Roma, 14 giu. - (Adnkronos) - Sara' difficile per il Pdl, e per l'area di maggioranza in generale, 'trattare' il risultato delle amministrative in Sicilia come il referendum. Difficile evitare una interpretazione politica di un voto che, tra le altre cose, ha visto concretizzarsi l'alternativa di governo. Perche' a uscire vincitori dai ballottaggi sono stati sostanzialmente i candidati sostenuti da coalizioni di centrosinistra, con caratteristiche che vanno dal caso record di Lentini (Alfio Mangiameli confermato sindaco con il sostegno di Fds, Pd, Mpa, Udc e Fli) fino a quello altamente simbolico di Bagheria (sindaco l'Udc Vincenzo Giuseppe Lo Meo appoggiato da Fli e centrosinistra), citta' che diede di natali a Renato Guttuso ma anche feudo elettorale del ministro Saverio Romano.
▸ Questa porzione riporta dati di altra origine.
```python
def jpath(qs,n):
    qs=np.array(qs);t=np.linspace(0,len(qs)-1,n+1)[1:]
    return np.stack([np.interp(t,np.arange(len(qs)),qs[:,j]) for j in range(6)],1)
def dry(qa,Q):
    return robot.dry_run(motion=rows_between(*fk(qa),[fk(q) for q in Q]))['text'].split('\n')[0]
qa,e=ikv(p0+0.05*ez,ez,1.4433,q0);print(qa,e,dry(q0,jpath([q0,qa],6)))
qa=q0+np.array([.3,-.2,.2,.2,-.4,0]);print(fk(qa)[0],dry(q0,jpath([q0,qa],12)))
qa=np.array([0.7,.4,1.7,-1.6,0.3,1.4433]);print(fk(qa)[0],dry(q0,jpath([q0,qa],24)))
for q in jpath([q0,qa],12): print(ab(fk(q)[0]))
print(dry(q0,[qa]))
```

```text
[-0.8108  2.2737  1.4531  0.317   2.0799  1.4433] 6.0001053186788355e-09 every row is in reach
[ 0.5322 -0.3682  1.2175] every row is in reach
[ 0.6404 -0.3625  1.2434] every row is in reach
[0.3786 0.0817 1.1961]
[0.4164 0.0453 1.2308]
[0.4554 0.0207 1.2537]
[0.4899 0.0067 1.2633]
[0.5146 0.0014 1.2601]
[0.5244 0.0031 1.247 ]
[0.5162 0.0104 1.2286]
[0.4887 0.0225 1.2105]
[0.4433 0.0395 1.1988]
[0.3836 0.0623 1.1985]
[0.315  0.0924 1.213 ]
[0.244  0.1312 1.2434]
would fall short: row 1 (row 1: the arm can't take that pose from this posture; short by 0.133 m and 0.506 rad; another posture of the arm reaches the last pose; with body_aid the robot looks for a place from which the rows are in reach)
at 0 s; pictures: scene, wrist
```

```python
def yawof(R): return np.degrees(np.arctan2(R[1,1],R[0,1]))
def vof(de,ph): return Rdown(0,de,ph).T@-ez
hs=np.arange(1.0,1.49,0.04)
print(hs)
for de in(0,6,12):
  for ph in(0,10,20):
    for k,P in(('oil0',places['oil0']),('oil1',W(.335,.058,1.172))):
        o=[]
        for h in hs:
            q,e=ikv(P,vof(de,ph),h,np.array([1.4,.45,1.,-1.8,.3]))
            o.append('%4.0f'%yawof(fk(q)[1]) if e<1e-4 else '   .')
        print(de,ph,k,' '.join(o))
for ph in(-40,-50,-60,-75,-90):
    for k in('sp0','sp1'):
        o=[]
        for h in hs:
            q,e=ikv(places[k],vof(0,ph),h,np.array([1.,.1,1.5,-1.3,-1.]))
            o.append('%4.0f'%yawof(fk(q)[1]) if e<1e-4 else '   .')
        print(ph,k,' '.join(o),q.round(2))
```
L'Udc e' stato il primo, gia' ieri, a cantare vittoria con Pier Ferdinando Casini, enfatizzando l'aspetto dell'alleanza con il Partito democratico. Ma anche il Pd oggi ha sottolineato il significato del successo: "Una bella vittoria, che conferma nel migliore dei modi la lungimiranza e l'efficacia della linea politica espressa dal Pd siciliano, guidato da Giuseppe Lupo. E che indica con limpidezza quale sia la strada da seguire a pochi giorni dall'assemblea regionale del partito'', ha detto Sergio D'Antoni, deputato siciliano e responsabile Organizzazione e del territorio.

"Lo schiaffo al Pdl e' sonoro. L'alternativa alla destra berlusconiana vince ovunque il Partito democratico si e' saputo porre al centro di uno schieramento che va dal Terzo polo a Sinistra e liberta'. Un elemento importantissimo e di rilevanza nazionale, da cui deve partire necessariamente la riflessione dell'assemblea del 19 giugno'', ha aggiunto D'Antoni. (segue)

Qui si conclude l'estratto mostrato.